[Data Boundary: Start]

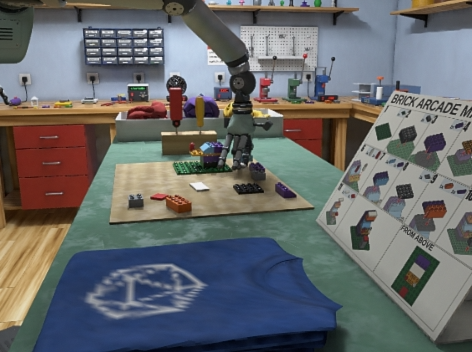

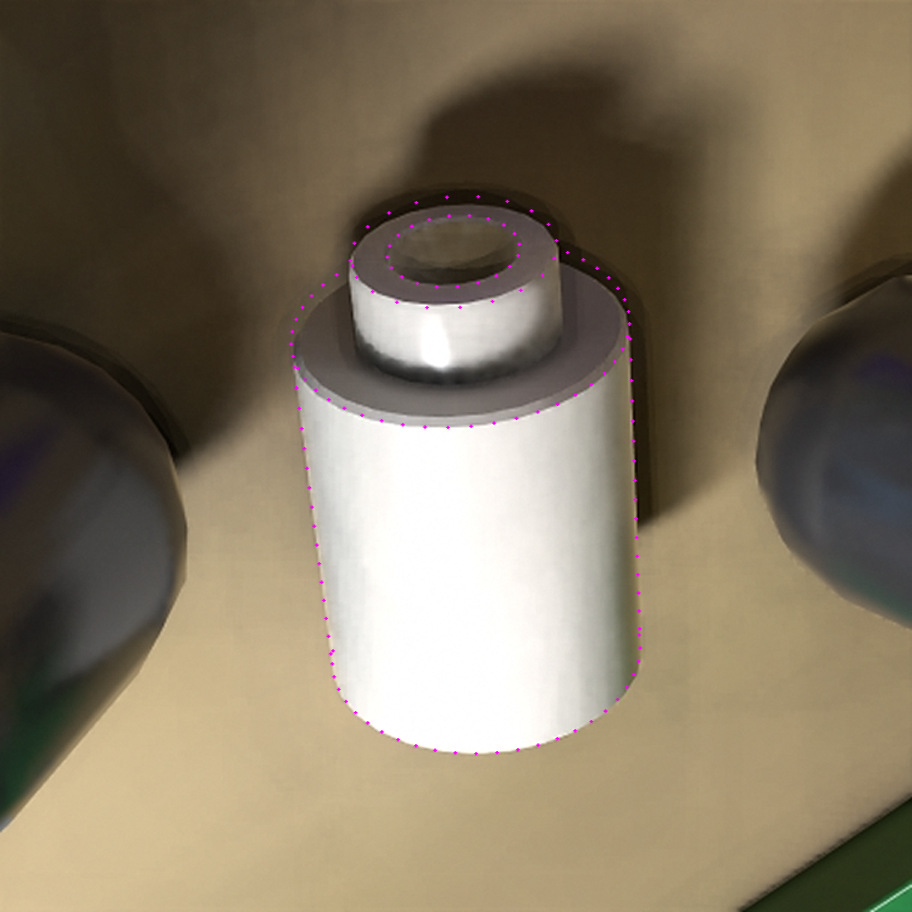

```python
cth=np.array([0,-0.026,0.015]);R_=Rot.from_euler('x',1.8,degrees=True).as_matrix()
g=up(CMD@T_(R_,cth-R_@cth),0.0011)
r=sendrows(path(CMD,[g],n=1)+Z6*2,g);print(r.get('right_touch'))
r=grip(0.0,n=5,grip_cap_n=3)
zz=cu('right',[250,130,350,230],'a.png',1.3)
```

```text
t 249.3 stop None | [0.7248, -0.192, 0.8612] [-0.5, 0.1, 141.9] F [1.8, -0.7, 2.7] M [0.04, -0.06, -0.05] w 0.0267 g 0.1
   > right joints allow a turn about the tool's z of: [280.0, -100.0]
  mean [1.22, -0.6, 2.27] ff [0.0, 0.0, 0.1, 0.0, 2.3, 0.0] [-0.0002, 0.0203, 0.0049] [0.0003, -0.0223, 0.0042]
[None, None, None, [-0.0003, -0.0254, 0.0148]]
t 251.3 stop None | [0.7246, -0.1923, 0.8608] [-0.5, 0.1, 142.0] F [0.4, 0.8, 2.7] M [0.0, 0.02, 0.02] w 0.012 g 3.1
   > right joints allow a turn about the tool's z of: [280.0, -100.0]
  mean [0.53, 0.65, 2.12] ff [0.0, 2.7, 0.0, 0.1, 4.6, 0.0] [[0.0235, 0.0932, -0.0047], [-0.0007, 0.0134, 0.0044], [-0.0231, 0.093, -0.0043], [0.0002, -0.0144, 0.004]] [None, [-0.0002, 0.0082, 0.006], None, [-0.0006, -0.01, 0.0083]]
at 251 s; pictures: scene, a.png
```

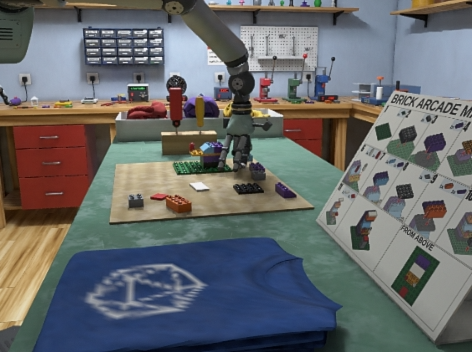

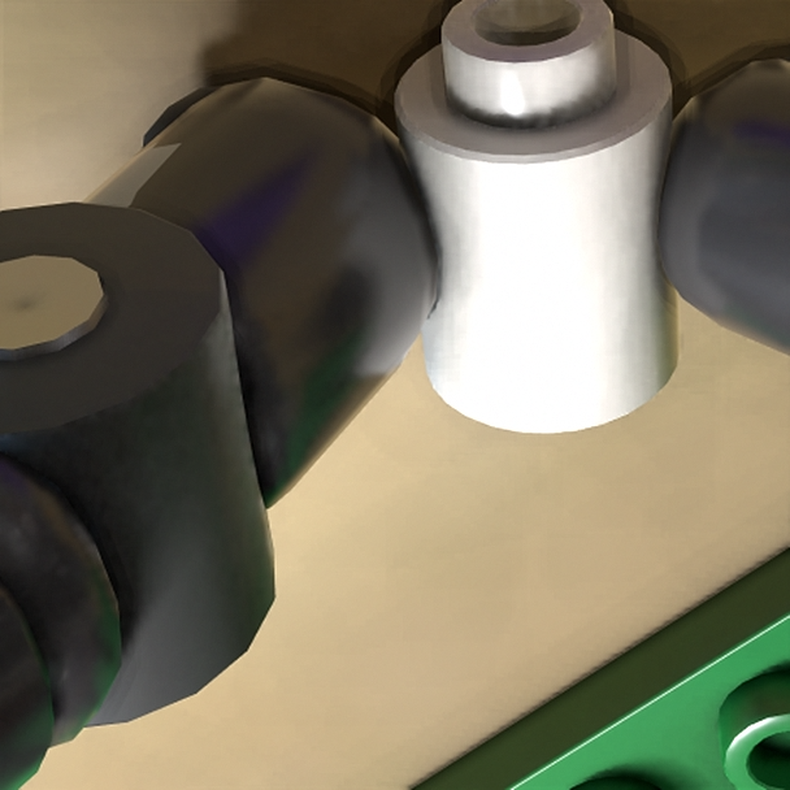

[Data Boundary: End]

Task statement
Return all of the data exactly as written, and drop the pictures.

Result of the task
```python
cth=np.array([0,-0.026,0.015]);R_=Rot.from_euler('x',1.8,degrees=True).as_matrix()
g=up(CMD@T_(R_,cth-R_@cth),0.0011)
r=sendrows(path(CMD,[g],n=1)+Z6*2,g);print(r.get('right_touch'))
r=grip(0.0,n=5,grip_cap_n=3)
zz=cu('right',[250,130,350,230],'a.png',1.3)
```

```text
t 249.3 stop None | [0.7248, -0.192, 0.8612] [-0.5, 0.1, 141.9] F [1.8, -0.7, 2.7] M [0.04, -0.06, -0.05] w 0.0267 g 0.1
   > right joints allow a turn about the tool's z of: [280.0, -100.0]
  mean [1.22, -0.6, 2.27] ff [0.0, 0.0, 0.1, 0.0, 2.3, 0.0] [-0.0002, 0.0203, 0.0049] [0.0003, -0.0223, 0.0042]
[None, None, None, [-0.0003, -0.0254, 0.0148]]
t 251.3 stop None | [0.7246, -0.1923, 0.8608] [-0.5, 0.1, 142.0] F [0.4, 0.8, 2.7] M [0.0, 0.02, 0.02] w 0.012 g 3.1
   > right joints allow a turn about the tool's z of: [280.0, -100.0]
  mean [0.53, 0.65, 2.12] ff [0.0, 2.7, 0.0, 0.1, 4.6, 0.0] [[0.0235, 0.0932, -0.0047], [-0.0007, 0.0134, 0.0044], [-0.0231, 0.093, -0.0043], [0.0002, -0.0144, 0.004]] [None, [-0.0002, 0.0082, 0.006], None, [-0.0006, -0.01, 0.0083]]
at 251 s; pictures: scene, a.png
```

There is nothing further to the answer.